5. The method of claim 1 wherein excitation phase modulation is used to shift slices uniformly or non-uniformly over an extended FOV.

6. The method of claim 1 wherein an optimized phase modulation is applied to each line of k-space data to maximize a metric over the extended phase-encoding FOV reconstruction.

7. The method of claim 1 wherein the extended phase-encoding FOV is a non-integer multiple of the number of excited slices.

8. The method of claim 1 wherein the image reconstruction technique is high-dimensional fast convolutional framework (HICU) image reconstruction.

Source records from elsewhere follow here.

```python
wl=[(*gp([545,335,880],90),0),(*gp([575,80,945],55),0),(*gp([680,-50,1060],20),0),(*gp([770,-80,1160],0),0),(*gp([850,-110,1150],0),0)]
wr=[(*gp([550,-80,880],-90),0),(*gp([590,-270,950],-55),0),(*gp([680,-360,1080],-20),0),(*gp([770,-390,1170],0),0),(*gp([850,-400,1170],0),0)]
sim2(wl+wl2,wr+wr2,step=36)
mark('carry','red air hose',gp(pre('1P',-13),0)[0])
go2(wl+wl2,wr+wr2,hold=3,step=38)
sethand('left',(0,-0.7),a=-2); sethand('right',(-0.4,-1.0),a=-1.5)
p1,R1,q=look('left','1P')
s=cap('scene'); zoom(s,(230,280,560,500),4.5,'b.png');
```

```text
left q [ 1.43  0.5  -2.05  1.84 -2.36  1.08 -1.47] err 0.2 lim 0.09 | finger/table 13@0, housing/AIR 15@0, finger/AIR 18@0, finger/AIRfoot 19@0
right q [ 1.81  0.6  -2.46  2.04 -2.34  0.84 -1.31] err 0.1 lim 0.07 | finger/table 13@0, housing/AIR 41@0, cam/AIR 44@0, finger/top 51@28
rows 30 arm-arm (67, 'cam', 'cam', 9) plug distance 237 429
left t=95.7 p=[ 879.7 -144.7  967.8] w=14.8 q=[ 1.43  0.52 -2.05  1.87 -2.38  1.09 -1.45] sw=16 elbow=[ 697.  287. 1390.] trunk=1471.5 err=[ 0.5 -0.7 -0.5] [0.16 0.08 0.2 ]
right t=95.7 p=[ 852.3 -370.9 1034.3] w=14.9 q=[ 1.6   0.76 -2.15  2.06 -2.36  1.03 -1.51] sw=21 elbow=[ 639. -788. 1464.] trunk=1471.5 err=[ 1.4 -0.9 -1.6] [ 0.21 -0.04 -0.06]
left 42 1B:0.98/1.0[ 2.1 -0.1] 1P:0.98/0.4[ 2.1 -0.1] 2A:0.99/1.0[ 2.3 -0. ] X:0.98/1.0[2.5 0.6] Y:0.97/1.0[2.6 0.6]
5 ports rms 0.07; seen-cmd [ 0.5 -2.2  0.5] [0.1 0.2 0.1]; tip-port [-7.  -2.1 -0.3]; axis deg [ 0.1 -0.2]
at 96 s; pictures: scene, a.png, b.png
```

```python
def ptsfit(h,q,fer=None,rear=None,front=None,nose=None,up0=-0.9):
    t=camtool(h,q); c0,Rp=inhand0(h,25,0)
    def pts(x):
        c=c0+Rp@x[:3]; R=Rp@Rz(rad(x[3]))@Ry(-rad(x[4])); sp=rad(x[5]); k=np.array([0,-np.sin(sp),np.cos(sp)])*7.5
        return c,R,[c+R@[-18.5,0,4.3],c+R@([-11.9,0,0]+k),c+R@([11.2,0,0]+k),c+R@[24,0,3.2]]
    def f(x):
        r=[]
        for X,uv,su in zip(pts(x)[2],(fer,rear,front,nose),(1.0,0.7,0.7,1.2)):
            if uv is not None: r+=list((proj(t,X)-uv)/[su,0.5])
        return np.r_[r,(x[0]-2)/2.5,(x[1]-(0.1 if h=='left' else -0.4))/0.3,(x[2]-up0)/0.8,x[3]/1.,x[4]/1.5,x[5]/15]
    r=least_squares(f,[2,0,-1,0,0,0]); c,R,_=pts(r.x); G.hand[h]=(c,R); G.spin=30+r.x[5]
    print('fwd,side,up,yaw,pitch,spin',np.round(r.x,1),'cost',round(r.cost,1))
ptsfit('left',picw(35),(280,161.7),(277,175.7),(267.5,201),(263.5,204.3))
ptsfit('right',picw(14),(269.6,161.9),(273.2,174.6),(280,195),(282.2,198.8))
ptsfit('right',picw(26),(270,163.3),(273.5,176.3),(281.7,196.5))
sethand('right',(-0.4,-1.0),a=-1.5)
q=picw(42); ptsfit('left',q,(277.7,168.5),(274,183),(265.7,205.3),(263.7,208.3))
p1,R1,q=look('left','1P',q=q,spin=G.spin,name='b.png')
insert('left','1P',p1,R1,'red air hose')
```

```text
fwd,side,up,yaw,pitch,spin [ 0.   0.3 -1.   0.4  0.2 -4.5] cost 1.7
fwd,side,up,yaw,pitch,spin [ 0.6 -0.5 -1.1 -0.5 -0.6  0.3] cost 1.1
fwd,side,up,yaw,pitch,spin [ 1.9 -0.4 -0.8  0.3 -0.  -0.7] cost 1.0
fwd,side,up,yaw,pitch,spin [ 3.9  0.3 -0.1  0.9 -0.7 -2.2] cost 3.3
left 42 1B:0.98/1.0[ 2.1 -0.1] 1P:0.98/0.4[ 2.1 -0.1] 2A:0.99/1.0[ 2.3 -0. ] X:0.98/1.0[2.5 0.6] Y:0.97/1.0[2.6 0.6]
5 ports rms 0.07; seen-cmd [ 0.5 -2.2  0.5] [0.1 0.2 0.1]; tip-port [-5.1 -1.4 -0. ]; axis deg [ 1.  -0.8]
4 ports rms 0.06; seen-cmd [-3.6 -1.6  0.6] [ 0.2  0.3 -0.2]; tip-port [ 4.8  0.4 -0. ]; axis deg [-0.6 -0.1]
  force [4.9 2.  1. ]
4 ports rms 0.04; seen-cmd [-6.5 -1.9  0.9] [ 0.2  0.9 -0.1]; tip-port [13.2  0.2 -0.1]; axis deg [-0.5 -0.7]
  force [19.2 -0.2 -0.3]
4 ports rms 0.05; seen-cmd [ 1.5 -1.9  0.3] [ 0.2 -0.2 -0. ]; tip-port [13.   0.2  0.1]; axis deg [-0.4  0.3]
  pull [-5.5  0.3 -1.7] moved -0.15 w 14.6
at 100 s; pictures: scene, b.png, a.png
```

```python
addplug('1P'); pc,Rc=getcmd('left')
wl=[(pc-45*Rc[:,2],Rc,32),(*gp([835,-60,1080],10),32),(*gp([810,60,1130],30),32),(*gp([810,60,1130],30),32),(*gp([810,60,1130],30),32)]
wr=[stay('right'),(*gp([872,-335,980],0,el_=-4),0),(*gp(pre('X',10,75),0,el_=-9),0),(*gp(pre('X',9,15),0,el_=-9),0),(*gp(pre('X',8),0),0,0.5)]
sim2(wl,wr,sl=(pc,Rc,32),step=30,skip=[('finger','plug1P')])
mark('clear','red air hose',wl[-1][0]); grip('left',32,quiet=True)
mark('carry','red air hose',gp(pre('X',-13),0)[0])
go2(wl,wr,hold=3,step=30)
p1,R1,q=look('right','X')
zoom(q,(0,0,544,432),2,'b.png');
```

9. The method of claim 1 wherein the image reconstruction technique is performed using parallel imaging reconstruction.

10. The method of claim 1 wherein the image reconstruction technique is performed using a compressed-sensing-based reconstruction.

11. The method of claim 1 wherein the image reconstruction technique is performed using a machine-learning-based reconstruction.

12. The method of claim 1 wherein the image reconstruction technique is performed using a low-rank subspace reconstruction.

13. A method for magnetic resonance imaging comprising performing with an MRI apparatus simultaneous multislice (SMS) acquisition and image reconstruction, characterized in that: (a) the SMS acquisition uses Cartesian sampling with variable density and adjustable temporal resolution (CAVA) spatiotemporal sampling and samples in a superposition of multiple linear-phase-modulated k-space with an extended field of view, thereby avoiding abrupt image content change; and(b) the image reconstruction is high-dimensional fast convolutional framework (HICU) image reconstruction.